Las fotos no le parecían testimonio suficiente: era preciso conservar también los sonidos, pero no sólo los de los instrumentos, sino también los de las voces, la constelación azarosa de los rumores de la vida, las palabras que vuelan y todo lo que las paredes oyen. Durante ocho años, hasta 1965, las cintas secretas de Smith giraron grabando más de tres mil horas, sólo una parte de las cuales ha sido por ahora catalogada en la Universidad de Duke: está la música y también el ruido del tráfico en la Sexta Avenida, las voces identificables de Monk o Bill Evans o John Coltrane y también pasos anónimos sobre el entarimado, roces de cerillas al encenderse, fragmentos de programas de radio y de televisión, toda la intacta arqueología sonora de un mundo que dejó de existir hace muchos años.

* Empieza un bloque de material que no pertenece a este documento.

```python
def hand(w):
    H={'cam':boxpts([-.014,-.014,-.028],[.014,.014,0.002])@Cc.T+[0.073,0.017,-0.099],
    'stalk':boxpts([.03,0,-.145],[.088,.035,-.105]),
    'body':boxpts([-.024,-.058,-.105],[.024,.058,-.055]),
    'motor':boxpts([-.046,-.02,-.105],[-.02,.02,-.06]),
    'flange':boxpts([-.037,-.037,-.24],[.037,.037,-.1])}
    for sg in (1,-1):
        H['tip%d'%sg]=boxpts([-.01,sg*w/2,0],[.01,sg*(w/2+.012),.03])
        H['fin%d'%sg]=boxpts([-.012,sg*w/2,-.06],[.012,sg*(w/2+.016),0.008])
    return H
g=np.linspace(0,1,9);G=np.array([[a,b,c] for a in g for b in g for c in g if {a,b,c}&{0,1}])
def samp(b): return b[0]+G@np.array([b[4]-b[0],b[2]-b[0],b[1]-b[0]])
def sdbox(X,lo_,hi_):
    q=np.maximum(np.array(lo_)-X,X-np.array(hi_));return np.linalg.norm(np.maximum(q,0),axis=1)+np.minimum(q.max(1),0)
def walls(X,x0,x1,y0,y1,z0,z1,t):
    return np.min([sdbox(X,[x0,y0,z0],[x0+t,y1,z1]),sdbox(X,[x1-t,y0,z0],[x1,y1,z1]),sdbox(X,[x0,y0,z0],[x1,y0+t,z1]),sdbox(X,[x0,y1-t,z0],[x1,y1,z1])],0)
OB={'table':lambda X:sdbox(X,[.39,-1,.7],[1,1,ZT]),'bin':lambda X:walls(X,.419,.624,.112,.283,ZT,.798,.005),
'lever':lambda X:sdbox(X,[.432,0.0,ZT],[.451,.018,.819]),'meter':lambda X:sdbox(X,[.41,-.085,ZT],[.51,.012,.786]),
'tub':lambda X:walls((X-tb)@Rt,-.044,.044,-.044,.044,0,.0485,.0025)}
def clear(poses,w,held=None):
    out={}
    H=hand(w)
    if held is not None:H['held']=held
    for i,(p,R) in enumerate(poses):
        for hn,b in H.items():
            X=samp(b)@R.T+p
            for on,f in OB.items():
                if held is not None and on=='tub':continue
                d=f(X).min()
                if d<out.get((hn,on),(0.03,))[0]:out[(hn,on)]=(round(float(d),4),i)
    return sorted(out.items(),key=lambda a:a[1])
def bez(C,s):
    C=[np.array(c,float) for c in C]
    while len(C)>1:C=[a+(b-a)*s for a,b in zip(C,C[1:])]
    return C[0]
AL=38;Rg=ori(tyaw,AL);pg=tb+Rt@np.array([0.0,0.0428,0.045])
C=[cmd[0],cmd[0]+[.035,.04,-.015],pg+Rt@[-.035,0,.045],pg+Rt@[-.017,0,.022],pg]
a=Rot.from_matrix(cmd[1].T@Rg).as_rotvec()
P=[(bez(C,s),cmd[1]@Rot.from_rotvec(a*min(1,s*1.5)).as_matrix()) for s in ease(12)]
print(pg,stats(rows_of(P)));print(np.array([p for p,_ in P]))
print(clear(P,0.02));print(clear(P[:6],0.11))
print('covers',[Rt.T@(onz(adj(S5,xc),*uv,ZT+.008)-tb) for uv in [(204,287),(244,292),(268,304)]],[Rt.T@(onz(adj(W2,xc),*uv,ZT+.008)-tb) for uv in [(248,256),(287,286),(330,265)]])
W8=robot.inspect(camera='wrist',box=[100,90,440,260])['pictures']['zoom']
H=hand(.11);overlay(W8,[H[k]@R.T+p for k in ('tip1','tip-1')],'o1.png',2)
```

Suena el timbre del teléfono, unos pasos, la voz de Smith que contesta una llamada, y se deduce que está hablando con Charles Chaplin. En algún momento se oye un quejido, un estrépito de pasos en peldaños de madera, gritos de alarma. Una noche de 1961 el pianista Sonny Clark tuvo un colapso al inyectarse heroína en la escalera. Murió en 1963, con treinta y dos años, otra sombra borrada por la injusticia del tiempo. Su inspiración fulgurante perdura en los discos. Su fantasma ronda en las cintas de W. Eugene Smith y en las paredes desconchadas de un sórdido almacén de cabello humano.